John Wayne Gacy’s 24th known victim was identified using DNA samples from two of the dead youth's siblings, solving a mystery that spanned nearly 40 years, according to investigators.
Authorities identified James "Jimmie" Byron Haakenson by testing the unidentified remains of what was known as Gacy Victim No. 24 to Haakenson's two siblings, according to Cook County Sheriff Thomas Dart. The testing was done at the University of North Texas Center for Human Identification.
Dart said detectives reviewed original missing person reports, social security administration information, post-mortem reports, and other data to help confirm that Victim No. 24 was Haakenson.
Haakenson was 16 when he left home in St. Paul, Minnesota in the summer of 1976, said Dart. His mother last heard from him on Aug. 5, 1976, when he told her over the phone that he was in Chicago.
The body of Gacy Victim No. 24 was found on Dec. 29, 1978, in a grave containing multiple bodies in the crawl space of the notorious serial killer's house.

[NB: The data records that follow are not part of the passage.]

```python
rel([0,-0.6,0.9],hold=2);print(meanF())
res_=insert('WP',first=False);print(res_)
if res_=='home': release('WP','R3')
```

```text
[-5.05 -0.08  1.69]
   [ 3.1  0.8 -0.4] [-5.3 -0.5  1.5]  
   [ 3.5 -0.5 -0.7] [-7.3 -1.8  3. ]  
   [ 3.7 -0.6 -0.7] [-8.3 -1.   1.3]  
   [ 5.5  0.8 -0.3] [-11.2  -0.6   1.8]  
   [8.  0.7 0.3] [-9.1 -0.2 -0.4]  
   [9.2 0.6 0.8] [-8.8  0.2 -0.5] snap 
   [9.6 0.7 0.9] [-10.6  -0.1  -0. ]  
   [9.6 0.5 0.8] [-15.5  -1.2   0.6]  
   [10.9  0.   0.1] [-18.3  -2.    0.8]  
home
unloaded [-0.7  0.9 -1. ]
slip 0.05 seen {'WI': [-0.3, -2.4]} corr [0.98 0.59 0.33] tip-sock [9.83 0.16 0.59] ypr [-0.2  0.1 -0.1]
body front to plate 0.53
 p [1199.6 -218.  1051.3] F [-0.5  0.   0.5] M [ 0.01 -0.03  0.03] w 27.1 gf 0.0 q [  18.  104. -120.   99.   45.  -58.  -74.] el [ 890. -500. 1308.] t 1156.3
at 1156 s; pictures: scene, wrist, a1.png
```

"My brother has been missing for so long, and it's so nice to know that we've found our brother now, even though now it's not good," Lorie Sisterman, Haakenson's sister, told the Chicago Tribune. "It's so wonderful, but it's also, you know, horrible at the same time."
The Tribune noted that Gacy was convicted of killing 33 boys and young men in the 1970s, 32 of them strangled. All but four of the victims were found in the crawl space of Gacy's home in the suburban Chicago area of Norwood Park Township.
Authorities executed Gacy by lethal injection in state prison in 1994 after his appeals failed.
Dart ordered the exhumation of eight unidentified Gacy victims in 2011 in hopes of finding out who they were, reported WLS-TV. Haakenson was the second person to be identified from those bodies.
The sheriff had also asked that relatives of young men who disappeared from 1970 up to Gacy's 1978 arrest to submit saliva samples in hopes to use advanced DNA technology to make possible matches.
"Every family deserves to have closure," said Dart, per WLS-TV.